A la mémoire de ma mère,
de mon oncle G. Mazoux,
de ma tante M. Vachez
de mon Cousin P. Journaux,
dernier grand carré des mainteneurs de la Bête.
1. Préambule
La Bête hombrée est un dérivé du jeu de l’Hombre importé d’Espagne au XVIIème siècle. Il semble qu’elle ait été couramment pratiquée en France dès le début du XVIIème siècle. Saint Simon en parle dans ses mémoires. Sa survivance ne s’est maintenue que dans quelques provinces, la Bourgogne et le Berry notamment ; le Whist et plus tard le Bridge l’avaient détrônée vers la fin du XIXème siècle. Cependant, avant la guerre de 1914, elle restait encore très en faveur dans la bourgeoisie berrichonne et dans certains cénacles d’ecclésiastiques. Toute réunion de famille ou d’amis se terminait alors obligatoirement par une partie de Bête.

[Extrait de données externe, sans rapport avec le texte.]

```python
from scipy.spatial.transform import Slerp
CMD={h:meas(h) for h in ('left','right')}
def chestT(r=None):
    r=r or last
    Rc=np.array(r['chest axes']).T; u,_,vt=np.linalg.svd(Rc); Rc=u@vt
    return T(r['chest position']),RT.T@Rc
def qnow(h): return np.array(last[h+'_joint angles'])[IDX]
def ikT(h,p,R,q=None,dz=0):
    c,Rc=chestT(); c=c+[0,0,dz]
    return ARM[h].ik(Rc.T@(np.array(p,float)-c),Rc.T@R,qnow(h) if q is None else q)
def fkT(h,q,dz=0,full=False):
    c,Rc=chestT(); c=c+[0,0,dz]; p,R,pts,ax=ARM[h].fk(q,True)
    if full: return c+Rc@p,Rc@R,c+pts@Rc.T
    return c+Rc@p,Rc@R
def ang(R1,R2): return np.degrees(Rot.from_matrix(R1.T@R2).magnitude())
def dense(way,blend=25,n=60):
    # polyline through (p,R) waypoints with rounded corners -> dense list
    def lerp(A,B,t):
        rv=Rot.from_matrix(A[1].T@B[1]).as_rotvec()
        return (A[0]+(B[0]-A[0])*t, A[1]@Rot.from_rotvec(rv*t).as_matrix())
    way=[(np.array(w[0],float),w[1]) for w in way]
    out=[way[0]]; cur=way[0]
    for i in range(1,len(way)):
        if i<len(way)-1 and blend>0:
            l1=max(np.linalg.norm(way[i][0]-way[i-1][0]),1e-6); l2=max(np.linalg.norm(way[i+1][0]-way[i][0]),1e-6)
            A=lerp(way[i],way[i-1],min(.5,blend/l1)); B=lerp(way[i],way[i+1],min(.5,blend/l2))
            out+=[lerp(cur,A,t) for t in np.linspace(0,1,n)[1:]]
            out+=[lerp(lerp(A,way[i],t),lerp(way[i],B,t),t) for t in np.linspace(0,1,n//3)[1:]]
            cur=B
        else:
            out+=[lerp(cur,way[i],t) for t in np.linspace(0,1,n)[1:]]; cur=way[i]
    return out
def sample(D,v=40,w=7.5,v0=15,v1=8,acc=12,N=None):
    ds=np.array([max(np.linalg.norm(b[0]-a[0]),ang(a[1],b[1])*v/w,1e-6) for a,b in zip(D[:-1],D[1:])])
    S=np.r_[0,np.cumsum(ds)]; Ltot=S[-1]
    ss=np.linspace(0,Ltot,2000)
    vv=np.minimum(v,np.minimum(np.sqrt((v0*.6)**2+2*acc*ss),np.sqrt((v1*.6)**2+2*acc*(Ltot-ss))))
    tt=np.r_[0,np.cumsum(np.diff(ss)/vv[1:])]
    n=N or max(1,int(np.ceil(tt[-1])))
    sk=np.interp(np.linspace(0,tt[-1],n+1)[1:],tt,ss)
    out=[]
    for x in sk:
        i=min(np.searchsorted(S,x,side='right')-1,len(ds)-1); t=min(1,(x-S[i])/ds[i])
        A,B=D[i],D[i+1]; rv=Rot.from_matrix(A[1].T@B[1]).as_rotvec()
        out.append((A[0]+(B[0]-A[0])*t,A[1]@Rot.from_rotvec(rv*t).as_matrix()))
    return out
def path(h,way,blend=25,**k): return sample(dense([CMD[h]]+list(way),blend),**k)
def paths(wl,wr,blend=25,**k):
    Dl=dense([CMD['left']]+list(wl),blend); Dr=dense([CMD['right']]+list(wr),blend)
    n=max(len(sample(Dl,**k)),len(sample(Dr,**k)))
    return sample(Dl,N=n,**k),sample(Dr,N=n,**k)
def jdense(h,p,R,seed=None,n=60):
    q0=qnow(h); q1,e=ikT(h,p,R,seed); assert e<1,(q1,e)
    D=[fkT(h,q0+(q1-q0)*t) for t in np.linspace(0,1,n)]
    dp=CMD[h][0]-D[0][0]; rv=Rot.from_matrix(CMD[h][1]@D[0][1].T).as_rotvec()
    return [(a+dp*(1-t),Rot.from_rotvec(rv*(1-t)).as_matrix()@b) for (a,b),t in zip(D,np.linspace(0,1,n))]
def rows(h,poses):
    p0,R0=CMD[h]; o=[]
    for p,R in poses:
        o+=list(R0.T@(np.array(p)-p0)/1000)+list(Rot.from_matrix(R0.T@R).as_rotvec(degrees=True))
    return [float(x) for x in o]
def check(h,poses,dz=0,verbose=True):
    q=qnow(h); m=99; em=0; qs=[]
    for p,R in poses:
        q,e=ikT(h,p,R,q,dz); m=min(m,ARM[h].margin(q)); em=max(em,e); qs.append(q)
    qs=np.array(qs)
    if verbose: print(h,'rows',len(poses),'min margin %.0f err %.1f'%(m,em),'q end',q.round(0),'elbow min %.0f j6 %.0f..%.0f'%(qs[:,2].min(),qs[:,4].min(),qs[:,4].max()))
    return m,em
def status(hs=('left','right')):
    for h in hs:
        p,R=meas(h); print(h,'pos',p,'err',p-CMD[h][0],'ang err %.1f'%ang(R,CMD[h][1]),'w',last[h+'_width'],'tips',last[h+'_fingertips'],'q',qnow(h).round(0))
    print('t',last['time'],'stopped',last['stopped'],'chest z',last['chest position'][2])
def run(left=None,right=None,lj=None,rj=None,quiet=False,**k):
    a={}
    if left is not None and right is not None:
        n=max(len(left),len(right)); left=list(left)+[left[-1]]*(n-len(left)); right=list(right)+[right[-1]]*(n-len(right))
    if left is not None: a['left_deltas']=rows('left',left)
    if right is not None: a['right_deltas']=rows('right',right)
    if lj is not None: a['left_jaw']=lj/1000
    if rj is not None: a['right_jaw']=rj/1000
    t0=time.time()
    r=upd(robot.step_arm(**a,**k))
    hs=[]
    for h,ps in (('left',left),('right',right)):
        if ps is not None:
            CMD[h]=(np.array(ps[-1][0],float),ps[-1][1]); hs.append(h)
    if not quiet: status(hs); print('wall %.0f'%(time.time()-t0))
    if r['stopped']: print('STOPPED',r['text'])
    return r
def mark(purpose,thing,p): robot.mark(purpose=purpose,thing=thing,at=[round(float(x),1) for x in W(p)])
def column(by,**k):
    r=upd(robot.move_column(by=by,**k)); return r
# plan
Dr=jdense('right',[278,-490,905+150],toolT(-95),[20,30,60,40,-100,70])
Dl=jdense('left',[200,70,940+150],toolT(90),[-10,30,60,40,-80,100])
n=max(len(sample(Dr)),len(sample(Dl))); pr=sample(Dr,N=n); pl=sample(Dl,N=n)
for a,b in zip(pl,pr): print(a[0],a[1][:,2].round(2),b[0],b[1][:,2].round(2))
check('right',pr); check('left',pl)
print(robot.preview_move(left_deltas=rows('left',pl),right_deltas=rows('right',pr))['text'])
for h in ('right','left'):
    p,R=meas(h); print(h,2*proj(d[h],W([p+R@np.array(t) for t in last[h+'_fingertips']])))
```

Le cercle d’adeptes se restreignit notablement après la guerre de 14, principalement à partir des années folles. Depuis cette époque, je ne me souviens pas d’avoir vu jouer la bête hombrée ailleurs que dans notre famille. Je ne veux pas prétendre qu’il n’y ait pas eu d’autres ilots de survivance, mais sans doute y en eut-il peu. Dieu merci ! Chez nous, les traditions étaient suffisamment enracinées pour que ceux qui, encore enfants au lendemain de la guerre de 14, avaient alors vécu, sur une chaise basse, les parties acharnées de leurs parents dont ils tenaient la caisse de jetons multicolores, trouvent plaisir aux cours des vacances qui les réunissaient chaque année en Septembre en Berry à s’assoir eux aussi, après dîner, autour d’une table de jeu pour cagnoter ou pour prendre le tout, en utilisant les expression colorées transmises par la génération précédente.
Quand les derniers représentants de celle-ci se furent éteints, il y a une dizaine d’années, le nombre de partenaires s’est considérablement trouvé restreint, d’autant mieux que, selon les dires des anciens, on ne pouvait jouer convenablement à la Bête que si on était de « de souche directe » et que, par conséquent, on avait omis d’initier les « rapportés ».
Hélas ! les quelques initiés privilégiés se sentent maintenant à l’âge qu’avaient leurs grands parents au moment de la guerre de 14 et constatent, non sans terreur, que la relève n’est plus assurée et que le jeu qui constituait l’une des pièces essentielle de leur folklore familial risque de sortir du domaine du désuet pour entrer dans celui du passé.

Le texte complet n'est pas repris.